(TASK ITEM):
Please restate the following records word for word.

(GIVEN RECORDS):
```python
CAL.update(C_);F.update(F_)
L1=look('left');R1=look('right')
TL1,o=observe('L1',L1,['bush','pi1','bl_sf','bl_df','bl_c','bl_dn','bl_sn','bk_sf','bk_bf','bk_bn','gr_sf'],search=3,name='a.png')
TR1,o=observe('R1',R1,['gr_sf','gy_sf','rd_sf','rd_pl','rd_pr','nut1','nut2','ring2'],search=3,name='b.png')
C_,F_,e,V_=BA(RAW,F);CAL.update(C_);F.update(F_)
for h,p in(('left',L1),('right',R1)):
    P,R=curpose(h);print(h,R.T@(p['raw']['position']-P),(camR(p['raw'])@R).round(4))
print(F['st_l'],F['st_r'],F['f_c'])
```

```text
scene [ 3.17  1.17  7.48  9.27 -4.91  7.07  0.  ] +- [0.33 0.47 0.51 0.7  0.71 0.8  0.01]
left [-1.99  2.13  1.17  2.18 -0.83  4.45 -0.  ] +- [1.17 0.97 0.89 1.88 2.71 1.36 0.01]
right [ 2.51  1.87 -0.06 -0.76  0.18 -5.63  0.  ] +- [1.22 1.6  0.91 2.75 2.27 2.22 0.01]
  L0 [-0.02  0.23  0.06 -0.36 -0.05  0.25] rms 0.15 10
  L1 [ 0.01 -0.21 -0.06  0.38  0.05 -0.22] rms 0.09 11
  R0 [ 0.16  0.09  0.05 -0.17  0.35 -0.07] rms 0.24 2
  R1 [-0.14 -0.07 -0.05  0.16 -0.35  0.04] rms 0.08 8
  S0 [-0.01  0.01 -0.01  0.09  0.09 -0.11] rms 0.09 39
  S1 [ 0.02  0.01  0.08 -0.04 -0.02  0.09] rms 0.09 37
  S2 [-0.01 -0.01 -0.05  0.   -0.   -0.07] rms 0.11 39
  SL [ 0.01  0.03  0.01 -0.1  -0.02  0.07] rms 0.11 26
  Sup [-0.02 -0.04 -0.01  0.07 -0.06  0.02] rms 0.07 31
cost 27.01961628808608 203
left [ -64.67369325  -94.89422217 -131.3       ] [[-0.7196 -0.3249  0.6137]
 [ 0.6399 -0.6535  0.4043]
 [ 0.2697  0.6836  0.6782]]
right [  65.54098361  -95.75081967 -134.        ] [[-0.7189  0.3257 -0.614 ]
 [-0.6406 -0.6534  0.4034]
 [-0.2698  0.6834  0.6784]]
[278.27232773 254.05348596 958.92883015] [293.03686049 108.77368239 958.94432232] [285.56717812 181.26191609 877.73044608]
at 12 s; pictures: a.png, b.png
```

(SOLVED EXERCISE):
```python
CAL.update(C_);F.update(F_)
L1=look('left');R1=look('right')
TL1,o=observe('L1',L1,['bush','pi1','bl_sf','bl_df','bl_c','bl_dn','bl_sn','bk_sf','bk_bf','bk_bn','gr_sf'],search=3,name='a.png')
TR1,o=observe('R1',R1,['gr_sf','gy_sf','rd_sf','rd_pl','rd_pr','nut1','nut2','ring2'],search=3,name='b.png')
C_,F_,e,V_=BA(RAW,F);CAL.update(C_);F.update(F_)
for h,p in(('left',L1),('right',R1)):
    P,R=curpose(h);print(h,R.T@(p['raw']['position']-P),(camR(p['raw'])@R).round(4))
print(F['st_l'],F['st_r'],F['f_c'])
```

```text
scene [ 3.17  1.17  7.48  9.27 -4.91  7.07  0.  ] +- [0.33 0.47 0.51 0.7  0.71 0.8  0.01]
left [-1.99  2.13  1.17  2.18 -0.83  4.45 -0.  ] +- [1.17 0.97 0.89 1.88 2.71 1.36 0.01]
right [ 2.51  1.87 -0.06 -0.76  0.18 -5.63  0.  ] +- [1.22 1.6  0.91 2.75 2.27 2.22 0.01]
  L0 [-0.02  0.23  0.06 -0.36 -0.05  0.25] rms 0.15 10
  L1 [ 0.01 -0.21 -0.06  0.38  0.05 -0.22] rms 0.09 11
  R0 [ 0.16  0.09  0.05 -0.17  0.35 -0.07] rms 0.24 2
  R1 [-0.14 -0.07 -0.05  0.16 -0.35  0.04] rms 0.08 8
  S0 [-0.01  0.01 -0.01  0.09  0.09 -0.11] rms 0.09 39
  S1 [ 0.02  0.01  0.08 -0.04 -0.02  0.09] rms 0.09 37
  S2 [-0.01 -0.01 -0.05  0.   -0.   -0.07] rms 0.11 39
  SL [ 0.01  0.03  0.01 -0.1  -0.02  0.07] rms 0.11 26
  Sup [-0.02 -0.04 -0.01  0.07 -0.06  0.02] rms 0.07 31
cost 27.01961628808608 203
left [ -64.67369325  -94.89422217 -131.3       ] [[-0.7196 -0.3249  0.6137]
 [ 0.6399 -0.6535  0.4043]
 [ 0.2697  0.6836  0.6782]]
right [  65.54098361  -95.75081967 -134.        ] [[-0.7189  0.3257 -0.614 ]
 [-0.6406 -0.6534  0.4034]
 [-0.2698  0.6834  0.6784]]
[278.27232773 254.05348596 958.92883015] [293.03686049 108.77368239 958.94432232] [285.56717812 181.26191609 877.73044608]
at 12 s; pictures: a.png, b.png
```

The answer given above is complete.